Les erreurs à éviter dans sa segmentation
Même avec une méthodologie solide, certains écueils réduisent l'efficacité du ciblage.
- Segmenter trop large : un segment de plusieurs dizaines de milliers d'entreprises "secteur services" ne constitue pas un ciblage exploitable. Il faut croiser au minimum 3 critères pour obtenir des groupes actionnables
- Segmenter trop fin : croiser 7 ou 8 critères très spécifiques génère des micro-segments de quelques dizaines d'entreprises, insuffisants pour alimenter durablement un effort commercial
- Négliger la mise à jour : une base constituée il y a plus de 6 mois sans actualisation perd rapidement en qualité : déménagements, changements de dirigeants, cessations d'activité s'accumulent rapidement
- Ignorer les signaux comportementaux : se limiter aux critères statiques (secteur, taille) sans intégrer la maturité ou l'intention d'achat revient à prospecter à l'aveugle sur le timing
- Ne jamais tester ni ajuster : la segmentation n'est pas un exercice théorique réalisé une fois pour toutes. Testez sur des échantillons, mesurez les performances réelles (taux de réponse, taux de conversion) et ajustez les critères selon les résultats terrain
Pour piloter vos actions commerciales une fois vos segments définis, la CCIAMP met à disposition des conseils sur les clés d'un rendez-vous commercial gagnant, ainsi que des ressources pour gérer et animer vos équipes commerciales.
Questions fréquentes
Quelle est la différence entre segmentation, ciblage et personnalisation ?
La segmentation consiste à diviser sa base en groupes homogènes selon des critères communs. Le ciblage consiste à choisir les segments auxquels on souhaite s'adresser pour une campagne donnée. La personnalisation consiste à adapter le message et le contenu aux caractéristiques de chaque segment. Les trois notions sont complémentaires et s'appliquent dans cet ordre.
Combien de segments est-il raisonnable de gérer pour une PME ?
Entre 3 et 5 segments actifs est généralement une configuration efficace pour une PME. Un segment prioritaire (fit maximal avec votre offre), deux segments secondaires (bon potentiel) et un segment opportuniste (volume plus large). Au-delà, la complexité de gestion dépasse souvent les bénéfices obtenus en termes de personnalisation.

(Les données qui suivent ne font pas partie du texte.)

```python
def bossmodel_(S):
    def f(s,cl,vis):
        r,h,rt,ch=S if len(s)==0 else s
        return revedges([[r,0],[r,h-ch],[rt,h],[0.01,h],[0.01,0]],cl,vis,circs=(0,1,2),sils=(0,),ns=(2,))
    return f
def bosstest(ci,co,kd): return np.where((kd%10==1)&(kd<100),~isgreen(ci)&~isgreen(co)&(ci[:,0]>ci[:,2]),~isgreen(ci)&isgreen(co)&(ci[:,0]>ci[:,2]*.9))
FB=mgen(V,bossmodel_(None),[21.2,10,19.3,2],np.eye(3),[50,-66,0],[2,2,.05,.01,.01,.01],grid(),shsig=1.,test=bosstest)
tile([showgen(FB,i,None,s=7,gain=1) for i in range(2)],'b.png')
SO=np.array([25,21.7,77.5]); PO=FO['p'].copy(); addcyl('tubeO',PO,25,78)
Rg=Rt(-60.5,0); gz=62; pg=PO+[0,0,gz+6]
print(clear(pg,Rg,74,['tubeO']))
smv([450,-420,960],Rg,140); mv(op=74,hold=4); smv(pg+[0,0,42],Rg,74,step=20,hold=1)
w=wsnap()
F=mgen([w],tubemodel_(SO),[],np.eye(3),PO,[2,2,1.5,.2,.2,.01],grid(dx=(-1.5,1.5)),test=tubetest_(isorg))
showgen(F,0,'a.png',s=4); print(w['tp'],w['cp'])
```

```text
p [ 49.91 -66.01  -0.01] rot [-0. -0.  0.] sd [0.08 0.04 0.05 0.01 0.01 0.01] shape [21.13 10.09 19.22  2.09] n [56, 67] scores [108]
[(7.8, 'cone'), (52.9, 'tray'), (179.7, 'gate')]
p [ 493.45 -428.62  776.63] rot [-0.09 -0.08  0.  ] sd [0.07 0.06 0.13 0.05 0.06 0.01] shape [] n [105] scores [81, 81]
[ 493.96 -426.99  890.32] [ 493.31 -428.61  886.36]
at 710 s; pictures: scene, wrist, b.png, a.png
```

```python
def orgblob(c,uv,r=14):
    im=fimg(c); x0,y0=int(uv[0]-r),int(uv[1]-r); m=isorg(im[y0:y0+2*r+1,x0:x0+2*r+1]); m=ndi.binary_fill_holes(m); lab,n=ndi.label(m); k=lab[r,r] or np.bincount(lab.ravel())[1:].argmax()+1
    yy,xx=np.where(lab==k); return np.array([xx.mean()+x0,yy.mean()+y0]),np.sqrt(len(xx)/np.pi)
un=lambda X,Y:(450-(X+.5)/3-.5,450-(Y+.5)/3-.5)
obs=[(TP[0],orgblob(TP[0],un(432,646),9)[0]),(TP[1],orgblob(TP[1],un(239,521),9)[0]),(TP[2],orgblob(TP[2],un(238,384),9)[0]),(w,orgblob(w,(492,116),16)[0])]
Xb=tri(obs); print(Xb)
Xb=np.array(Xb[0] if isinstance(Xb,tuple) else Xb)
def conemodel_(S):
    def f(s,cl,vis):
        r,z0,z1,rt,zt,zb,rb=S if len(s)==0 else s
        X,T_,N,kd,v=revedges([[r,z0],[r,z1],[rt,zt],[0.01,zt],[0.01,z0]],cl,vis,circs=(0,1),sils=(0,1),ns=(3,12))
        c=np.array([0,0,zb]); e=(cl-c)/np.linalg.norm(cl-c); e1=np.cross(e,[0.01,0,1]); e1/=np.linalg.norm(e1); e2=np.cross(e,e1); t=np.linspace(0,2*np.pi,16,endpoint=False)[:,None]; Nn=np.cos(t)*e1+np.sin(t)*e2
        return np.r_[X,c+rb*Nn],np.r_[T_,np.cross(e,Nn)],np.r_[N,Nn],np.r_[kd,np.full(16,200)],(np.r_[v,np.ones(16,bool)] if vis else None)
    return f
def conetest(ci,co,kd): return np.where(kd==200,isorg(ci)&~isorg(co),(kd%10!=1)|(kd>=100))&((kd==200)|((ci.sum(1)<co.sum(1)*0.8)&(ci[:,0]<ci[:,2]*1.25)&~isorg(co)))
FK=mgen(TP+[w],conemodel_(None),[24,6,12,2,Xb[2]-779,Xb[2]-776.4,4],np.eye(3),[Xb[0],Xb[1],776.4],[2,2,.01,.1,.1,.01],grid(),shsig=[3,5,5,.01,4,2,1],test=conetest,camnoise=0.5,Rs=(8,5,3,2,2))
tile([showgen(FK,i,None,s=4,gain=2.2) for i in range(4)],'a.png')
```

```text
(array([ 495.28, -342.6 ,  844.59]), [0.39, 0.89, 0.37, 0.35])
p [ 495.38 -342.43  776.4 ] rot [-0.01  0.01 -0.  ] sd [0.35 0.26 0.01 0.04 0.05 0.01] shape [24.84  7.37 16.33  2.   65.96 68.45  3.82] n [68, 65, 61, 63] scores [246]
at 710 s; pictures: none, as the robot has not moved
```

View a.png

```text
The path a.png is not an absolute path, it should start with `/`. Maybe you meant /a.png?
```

Qu'est-ce que le profil client idéal (ICP) et comment le définir ?
L'ICP (Ideal Customer Profile) décrit les caractéristiques communes de vos meilleurs clients actuels : secteur, taille, localisation, problématiques résolues, cycle d'achat. Pour le définir, analysez vos 10 à 20 clients les plus rentables et identifiez leurs points communs. Ces caractéristiques deviennent vos critères de segmentation prioritaires pour la prospection.
Peut-on segmenter une base de prospects sans outil CRM ?
Oui, une segmentation de base peut être réalisée dans un simple tableur en appliquant des filtres sur les colonnes secteur, taille, localisation. Cela suffit pour débuter avec quelques centaines de contacts. Pour des bases plus volumineuses ou pour automatiser la mise à jour des segments selon les comportements, un outil CRM ou de marketing automation devient rapidement indispensable.